Sakumoto Takehisa, Narita Takayuki, Morito Sayuri, Nishiyama Megumi, Hashiguchi Mariko, Mine Yumeka, Iwamoto Shuhei, Toda Shuji, Aoki Shigehisa
Division of Pathology, Department of Pathology and Microbiology, Faculty of Medicine, Saga University, Japan.
Department of Chemistry and Applied Chemistry, Faculty of Science and Engineering, Saga University, 1 Honjo, Saga, 840-8502, Japan.
Heliyon. 2024 Sep 26;10(19):e38418. doi: 10.1016/j.heliyon.2024.e38418. eCollection 2024 Oct 15.
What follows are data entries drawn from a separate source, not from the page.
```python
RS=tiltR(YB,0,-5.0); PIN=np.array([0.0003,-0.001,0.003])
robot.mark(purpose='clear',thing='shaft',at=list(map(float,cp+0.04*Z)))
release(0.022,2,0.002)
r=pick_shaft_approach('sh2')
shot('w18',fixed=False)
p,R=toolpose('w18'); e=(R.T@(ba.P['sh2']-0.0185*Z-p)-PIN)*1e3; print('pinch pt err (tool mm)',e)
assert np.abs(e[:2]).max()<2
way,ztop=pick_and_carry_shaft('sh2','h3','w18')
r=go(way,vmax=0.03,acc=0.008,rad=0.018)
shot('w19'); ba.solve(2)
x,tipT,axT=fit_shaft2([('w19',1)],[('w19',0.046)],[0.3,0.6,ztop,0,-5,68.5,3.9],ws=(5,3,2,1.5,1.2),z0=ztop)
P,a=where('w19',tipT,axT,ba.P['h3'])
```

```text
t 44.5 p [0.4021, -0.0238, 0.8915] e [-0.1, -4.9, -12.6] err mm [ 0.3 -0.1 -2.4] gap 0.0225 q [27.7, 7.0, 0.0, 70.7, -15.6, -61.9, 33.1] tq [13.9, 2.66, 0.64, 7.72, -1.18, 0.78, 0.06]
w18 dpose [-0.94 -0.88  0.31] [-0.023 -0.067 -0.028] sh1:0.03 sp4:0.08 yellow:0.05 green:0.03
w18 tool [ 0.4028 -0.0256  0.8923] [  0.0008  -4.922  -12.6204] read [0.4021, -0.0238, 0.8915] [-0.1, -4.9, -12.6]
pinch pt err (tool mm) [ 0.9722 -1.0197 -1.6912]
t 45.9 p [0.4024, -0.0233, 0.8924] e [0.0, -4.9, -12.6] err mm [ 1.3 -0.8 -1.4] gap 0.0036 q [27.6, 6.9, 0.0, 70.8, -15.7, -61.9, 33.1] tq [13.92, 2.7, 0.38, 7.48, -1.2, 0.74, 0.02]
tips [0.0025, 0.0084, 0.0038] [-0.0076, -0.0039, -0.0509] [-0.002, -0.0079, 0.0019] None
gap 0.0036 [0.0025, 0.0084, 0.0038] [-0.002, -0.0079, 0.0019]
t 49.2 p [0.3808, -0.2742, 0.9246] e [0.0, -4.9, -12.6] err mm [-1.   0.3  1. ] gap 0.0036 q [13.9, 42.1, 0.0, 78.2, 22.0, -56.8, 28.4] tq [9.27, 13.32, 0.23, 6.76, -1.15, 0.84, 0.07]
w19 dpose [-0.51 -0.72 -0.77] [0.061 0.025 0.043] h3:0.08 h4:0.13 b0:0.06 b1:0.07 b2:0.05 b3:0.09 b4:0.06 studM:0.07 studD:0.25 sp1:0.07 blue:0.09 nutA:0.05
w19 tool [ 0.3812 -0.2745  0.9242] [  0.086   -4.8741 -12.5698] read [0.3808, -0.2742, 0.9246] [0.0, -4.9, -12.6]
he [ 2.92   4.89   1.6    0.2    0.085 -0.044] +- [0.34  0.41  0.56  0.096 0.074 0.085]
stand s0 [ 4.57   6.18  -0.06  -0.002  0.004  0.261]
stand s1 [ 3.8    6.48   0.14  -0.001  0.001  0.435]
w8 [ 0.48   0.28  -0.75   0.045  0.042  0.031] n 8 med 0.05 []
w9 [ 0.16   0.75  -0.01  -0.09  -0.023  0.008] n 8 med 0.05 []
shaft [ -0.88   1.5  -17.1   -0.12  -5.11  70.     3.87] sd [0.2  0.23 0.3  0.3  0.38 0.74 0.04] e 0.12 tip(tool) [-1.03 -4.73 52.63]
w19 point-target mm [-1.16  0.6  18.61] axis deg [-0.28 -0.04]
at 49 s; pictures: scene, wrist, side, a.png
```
Highly biocompatible microcarriers are culture materials designed to enhance the efficiency of cell spheroid culture. Typically, collagen or specially processed plastic materials serve as these microcarriers. In the context of cultured-cell-based food production, however, both collagen and plastic materials present challenges regarding their cost-effectiveness and edibility. A notable issue with collagen, especially when derived from fish scales, is its low denaturation temperature, making it unsuitable for use with mammalian cells unless cross-linked. To address this issue, our research pivoted towards utilizing dried fish, a rich source of proteins including collagen. For this study, Medaka fish were selected. The fish were dried, ground into fine particles, and then impregnated with ethanol to create dried fish powder (DFP). Its efficacy was then evaluated as a microcarrier in spheroid cultures. The results revealed that DFP supports the adhesion and proliferation of various cell types, including human epidermal cells, human malignant melanoma cells, mouse fibroblasts, mouse endothelial cells and fish fibroblasts. Furthermore, Western blot analysis was used to verify the expression of mitogen-activated protein kinase-related proteins in both human epidermal cells and mouse fibroblasts cultured with DFP. This fish-derived powdered microcarrier offers a cost-effective production method requiring only a few steps. Its affordability and high performance as a carrier position it as a potentially revolutionary material for use in biological research and food production science.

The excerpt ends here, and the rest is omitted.